To explore pet owners’ use of information and communication technologies (ICTs) during virtual veterinarian-client-patient consultations and to examine pet owners’ attitudes toward virtual consultations.
714 pet owners.
In an anonymous online survey distributed using snowball sampling, all participants were asked about utilization of ICTs, preferred method of interaction (face-to-face and 5 ICTs), opinion on virtual communication, and demographics. Sentiment toward virtual veterinarian consultations was measured for participants who had experienced a “virtual only” or “combination virtual and face-to-face” consultation in the previous 6 months using the Net Promoter Score.
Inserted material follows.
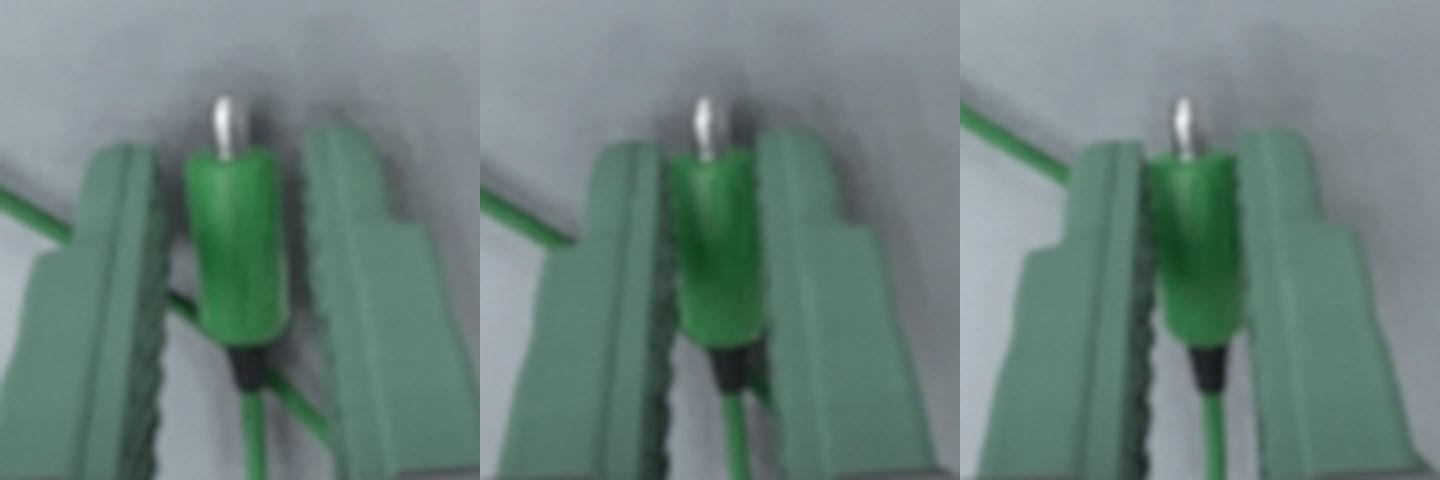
For these participants, multivariable logistic regression was used to explore factors associated with recommending virtual consultations.
92% (583/632) of participants resided in Ontario, Canada. Most (85.6% [611/714]) participants had experience using the telephone for veterinary care, while only 5.2% (37/714) had used live videoconferencing. Participants ranked face-to-face interactions as most preferred (P < .001), followed by telephone and then live videoconferencing. Participants were significantly (P < .001) less confident communicating during virtual consultations, particularly for building rapport. For participants experiencing a virtual consultation in the previous 6 months (n = 348), the overall Net Promoter Score was neutral at –1.43. Participants were divided about recommending virtual consultations, with 33.3% (116/348) being promoters and 34.8% (121/348) being detractors. Age of participant and comfort using videoconferencing were positively associated (P < .05) with recommending virtual consultations.
Although participating pet owners significantly preferred face-to-face consultations with veterinarians, many appear willing to consider virtual consultations. Further exploration of pet owners’ preferences and concerns around virtual care, including communication, is needed.